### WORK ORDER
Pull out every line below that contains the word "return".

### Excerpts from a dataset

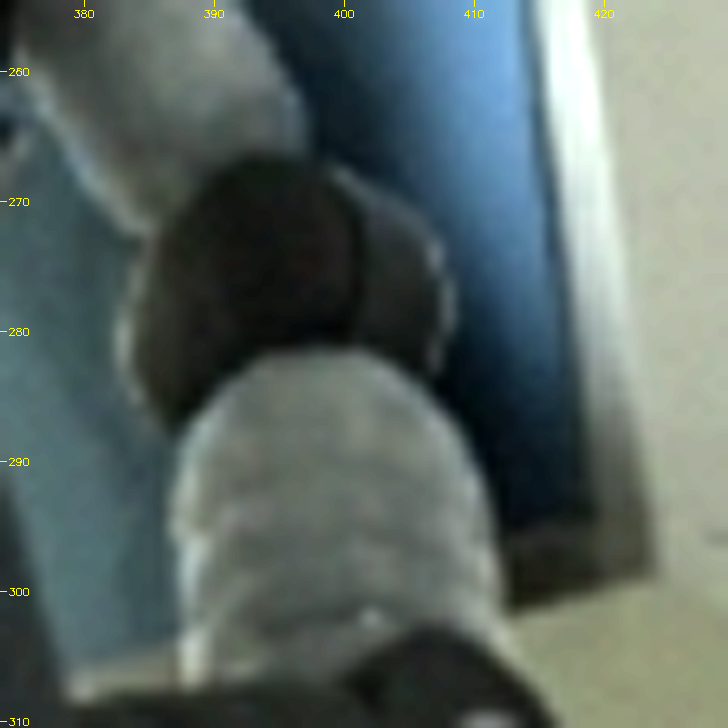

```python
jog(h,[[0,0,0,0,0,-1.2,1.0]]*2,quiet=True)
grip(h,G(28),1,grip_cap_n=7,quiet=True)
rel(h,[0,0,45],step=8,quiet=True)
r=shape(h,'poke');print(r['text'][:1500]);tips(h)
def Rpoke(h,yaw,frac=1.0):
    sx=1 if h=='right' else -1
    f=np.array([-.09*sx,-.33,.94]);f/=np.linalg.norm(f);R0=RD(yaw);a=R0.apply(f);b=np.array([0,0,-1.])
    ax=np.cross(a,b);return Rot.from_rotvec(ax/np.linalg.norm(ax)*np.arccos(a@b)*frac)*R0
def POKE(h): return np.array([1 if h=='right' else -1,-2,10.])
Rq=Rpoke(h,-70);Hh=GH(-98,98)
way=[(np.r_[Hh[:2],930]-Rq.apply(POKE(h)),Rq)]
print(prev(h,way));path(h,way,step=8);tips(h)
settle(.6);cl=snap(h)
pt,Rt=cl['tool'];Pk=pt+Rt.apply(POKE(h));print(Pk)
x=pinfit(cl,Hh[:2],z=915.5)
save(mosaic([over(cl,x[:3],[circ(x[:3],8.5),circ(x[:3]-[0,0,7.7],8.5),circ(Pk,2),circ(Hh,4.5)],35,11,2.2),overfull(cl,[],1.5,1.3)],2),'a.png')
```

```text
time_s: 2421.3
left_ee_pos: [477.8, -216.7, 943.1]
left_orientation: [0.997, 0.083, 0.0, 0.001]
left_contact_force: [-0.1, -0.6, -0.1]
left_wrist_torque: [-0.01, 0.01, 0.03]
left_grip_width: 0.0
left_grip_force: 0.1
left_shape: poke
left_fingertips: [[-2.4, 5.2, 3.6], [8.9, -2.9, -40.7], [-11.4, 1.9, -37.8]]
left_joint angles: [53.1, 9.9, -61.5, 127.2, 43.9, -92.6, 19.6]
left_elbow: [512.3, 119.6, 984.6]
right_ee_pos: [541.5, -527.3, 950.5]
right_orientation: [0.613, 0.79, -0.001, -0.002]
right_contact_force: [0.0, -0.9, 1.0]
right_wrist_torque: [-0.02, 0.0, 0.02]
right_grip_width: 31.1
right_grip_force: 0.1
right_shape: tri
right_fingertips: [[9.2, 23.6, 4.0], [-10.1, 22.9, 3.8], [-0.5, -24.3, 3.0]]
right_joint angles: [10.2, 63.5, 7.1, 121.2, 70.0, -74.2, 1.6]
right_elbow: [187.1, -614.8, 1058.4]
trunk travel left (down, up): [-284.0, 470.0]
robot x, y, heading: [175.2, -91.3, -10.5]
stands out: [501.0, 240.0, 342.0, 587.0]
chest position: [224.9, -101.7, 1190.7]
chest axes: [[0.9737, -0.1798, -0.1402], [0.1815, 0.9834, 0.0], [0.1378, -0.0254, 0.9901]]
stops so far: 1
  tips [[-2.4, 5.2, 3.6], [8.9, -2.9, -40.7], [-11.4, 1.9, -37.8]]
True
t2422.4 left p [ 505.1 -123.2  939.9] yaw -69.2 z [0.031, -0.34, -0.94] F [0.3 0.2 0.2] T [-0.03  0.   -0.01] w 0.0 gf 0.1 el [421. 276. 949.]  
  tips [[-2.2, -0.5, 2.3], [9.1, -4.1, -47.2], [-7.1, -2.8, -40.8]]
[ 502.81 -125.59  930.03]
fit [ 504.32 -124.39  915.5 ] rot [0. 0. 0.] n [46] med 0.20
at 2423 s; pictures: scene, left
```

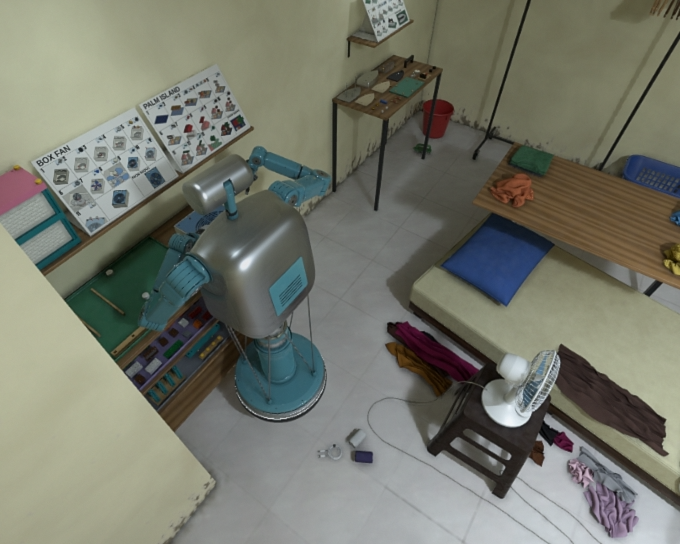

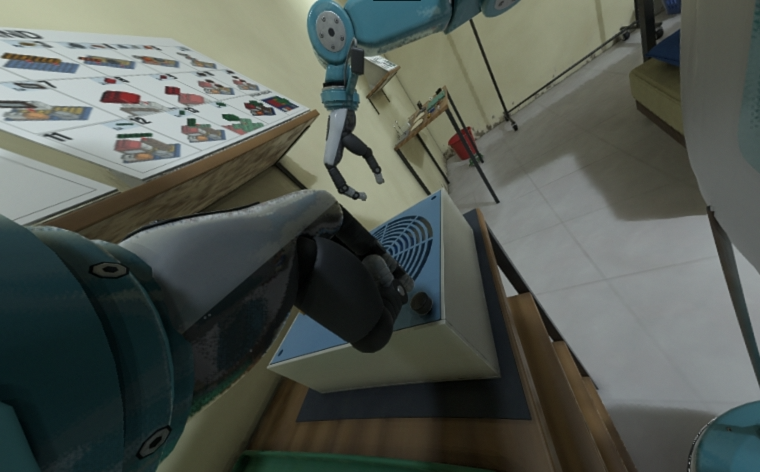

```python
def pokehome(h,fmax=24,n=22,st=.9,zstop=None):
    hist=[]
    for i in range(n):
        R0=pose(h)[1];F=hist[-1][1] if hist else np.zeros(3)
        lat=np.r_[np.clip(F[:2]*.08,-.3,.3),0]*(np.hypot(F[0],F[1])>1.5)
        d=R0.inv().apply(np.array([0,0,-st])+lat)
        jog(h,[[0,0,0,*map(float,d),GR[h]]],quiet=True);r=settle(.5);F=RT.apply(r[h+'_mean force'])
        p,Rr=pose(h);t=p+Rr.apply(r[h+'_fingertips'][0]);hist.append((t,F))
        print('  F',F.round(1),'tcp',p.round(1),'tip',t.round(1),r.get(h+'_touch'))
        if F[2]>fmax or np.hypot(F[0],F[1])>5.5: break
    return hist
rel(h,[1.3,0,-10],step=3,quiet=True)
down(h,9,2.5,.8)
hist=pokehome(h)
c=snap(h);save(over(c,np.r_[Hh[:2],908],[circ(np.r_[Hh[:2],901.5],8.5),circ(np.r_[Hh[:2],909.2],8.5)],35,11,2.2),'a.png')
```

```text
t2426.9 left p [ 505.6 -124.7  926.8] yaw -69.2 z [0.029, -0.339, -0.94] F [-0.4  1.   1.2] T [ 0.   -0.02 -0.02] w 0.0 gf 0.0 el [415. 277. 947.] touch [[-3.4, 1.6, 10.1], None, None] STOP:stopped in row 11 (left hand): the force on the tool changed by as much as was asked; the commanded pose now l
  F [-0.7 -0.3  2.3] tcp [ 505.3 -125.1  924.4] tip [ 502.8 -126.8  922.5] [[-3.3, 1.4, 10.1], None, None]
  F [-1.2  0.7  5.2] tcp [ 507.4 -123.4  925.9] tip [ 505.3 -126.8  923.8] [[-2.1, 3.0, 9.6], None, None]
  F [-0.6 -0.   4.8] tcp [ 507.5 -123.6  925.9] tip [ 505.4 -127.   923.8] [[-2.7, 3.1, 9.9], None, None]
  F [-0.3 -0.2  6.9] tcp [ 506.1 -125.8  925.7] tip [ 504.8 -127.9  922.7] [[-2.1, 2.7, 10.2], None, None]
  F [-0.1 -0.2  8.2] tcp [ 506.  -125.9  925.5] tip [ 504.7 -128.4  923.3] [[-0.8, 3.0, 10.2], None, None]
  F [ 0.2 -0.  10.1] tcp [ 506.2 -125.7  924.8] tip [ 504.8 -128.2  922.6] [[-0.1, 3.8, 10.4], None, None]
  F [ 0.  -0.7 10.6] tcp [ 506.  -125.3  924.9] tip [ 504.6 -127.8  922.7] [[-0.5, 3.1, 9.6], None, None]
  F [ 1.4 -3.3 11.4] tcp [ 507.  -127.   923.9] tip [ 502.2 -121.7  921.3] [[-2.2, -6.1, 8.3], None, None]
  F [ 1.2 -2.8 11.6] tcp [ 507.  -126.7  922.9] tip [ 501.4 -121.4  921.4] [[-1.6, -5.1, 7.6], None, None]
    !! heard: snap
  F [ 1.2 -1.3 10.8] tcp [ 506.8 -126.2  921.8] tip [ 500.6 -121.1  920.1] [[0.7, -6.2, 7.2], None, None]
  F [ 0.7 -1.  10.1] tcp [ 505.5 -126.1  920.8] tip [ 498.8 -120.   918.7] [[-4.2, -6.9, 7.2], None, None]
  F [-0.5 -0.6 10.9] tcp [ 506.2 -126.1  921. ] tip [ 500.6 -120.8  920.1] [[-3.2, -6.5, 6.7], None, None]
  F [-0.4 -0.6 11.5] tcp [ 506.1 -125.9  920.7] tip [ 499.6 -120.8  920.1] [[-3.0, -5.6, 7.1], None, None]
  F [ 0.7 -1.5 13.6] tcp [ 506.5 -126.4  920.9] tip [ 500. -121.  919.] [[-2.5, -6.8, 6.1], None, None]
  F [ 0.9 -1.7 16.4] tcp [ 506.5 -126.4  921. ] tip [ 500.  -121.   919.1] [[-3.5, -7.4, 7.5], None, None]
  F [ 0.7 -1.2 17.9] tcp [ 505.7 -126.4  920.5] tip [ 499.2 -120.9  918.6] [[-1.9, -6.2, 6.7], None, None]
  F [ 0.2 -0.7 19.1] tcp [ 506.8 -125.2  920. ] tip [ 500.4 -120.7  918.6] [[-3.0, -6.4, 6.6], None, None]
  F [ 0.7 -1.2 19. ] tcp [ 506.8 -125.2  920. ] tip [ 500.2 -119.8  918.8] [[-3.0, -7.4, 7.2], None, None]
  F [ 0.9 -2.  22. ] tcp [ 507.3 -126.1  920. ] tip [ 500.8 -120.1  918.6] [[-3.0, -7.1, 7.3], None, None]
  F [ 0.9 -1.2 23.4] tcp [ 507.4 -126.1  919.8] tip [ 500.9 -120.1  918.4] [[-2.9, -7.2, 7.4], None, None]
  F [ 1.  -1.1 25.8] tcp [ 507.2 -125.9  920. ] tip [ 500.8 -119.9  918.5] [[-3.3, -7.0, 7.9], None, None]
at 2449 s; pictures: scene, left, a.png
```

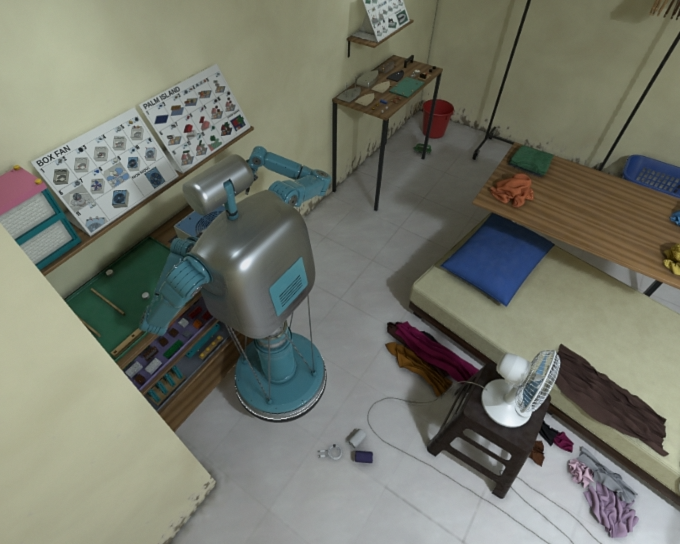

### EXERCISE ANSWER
    ax=np.cross(a,b);return Rot.from_rotvec(ax/np.linalg.norm(ax)*np.arccos(a@b)*frac)*R0
def POKE(h): return np.array([1 if h=='right' else -1,-2,10.])
    return hist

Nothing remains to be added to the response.